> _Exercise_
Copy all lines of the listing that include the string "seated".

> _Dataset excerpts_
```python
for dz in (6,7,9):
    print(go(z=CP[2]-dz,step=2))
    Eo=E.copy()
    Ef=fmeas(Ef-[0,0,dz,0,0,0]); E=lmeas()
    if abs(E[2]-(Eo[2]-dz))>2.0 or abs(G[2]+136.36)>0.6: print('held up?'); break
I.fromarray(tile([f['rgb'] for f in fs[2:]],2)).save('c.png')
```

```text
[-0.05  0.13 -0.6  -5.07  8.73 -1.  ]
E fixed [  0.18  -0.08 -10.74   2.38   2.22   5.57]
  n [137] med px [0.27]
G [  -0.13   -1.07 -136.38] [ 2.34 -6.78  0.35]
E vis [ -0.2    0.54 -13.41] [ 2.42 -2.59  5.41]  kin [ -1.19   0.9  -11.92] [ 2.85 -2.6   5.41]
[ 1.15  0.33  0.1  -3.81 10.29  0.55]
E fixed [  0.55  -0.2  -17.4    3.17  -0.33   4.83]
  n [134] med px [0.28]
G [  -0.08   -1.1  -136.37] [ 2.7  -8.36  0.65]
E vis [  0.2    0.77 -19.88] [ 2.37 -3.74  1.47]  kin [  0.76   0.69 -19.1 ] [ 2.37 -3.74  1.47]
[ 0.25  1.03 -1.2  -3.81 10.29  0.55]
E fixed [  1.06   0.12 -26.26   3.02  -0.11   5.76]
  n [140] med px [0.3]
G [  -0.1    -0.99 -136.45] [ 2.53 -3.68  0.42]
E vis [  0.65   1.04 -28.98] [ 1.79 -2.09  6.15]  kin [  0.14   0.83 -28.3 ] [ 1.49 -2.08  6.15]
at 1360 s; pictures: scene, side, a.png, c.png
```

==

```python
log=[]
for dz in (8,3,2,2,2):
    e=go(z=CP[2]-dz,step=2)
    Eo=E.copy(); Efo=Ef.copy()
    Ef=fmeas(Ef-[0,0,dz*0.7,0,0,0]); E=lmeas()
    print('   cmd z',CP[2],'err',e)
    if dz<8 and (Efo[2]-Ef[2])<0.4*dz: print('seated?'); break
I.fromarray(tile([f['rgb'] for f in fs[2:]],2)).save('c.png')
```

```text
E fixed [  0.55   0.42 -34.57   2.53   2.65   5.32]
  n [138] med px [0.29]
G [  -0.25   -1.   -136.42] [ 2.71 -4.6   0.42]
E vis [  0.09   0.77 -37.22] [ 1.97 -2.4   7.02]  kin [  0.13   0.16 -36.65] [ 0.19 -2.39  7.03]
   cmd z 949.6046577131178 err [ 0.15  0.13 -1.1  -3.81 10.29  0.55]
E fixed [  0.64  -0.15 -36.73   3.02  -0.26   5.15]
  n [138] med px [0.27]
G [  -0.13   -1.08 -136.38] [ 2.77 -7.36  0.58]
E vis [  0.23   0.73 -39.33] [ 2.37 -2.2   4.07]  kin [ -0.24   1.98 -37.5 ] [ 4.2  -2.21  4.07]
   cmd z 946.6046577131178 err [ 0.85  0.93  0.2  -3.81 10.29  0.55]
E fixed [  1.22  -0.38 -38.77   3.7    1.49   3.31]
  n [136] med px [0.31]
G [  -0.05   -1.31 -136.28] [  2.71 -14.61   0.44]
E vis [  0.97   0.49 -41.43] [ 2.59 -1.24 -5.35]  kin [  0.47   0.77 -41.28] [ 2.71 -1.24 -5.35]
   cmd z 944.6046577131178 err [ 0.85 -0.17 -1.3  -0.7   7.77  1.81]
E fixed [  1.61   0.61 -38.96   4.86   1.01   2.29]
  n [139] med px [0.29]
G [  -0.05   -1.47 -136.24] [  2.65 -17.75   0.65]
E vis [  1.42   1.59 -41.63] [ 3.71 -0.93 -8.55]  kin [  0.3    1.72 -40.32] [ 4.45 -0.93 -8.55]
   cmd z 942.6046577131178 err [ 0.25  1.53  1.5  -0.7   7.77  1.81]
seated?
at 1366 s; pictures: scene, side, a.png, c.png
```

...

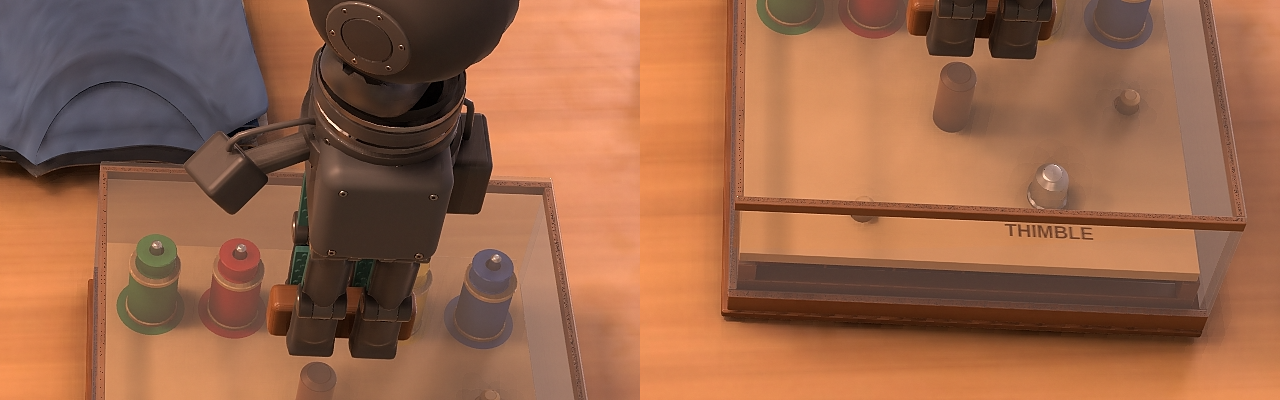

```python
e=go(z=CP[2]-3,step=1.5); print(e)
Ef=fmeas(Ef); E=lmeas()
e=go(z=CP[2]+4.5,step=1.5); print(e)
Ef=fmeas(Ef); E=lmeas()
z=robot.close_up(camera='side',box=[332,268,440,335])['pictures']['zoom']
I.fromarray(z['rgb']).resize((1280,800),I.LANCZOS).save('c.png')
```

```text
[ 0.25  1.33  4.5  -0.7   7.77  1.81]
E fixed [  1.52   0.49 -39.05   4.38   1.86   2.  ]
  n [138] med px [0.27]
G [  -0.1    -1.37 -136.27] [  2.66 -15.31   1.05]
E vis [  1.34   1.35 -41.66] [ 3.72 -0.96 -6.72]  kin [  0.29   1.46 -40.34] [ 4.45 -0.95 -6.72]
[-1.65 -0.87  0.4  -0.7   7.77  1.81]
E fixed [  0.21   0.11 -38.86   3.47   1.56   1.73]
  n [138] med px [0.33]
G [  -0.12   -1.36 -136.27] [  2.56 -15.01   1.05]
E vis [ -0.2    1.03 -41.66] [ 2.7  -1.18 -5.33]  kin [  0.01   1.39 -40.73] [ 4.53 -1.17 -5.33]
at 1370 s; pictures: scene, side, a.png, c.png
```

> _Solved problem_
    if dz<8 and (Efo[2]-Ef[2])<0.4*dz: print('seated?'); break
seated?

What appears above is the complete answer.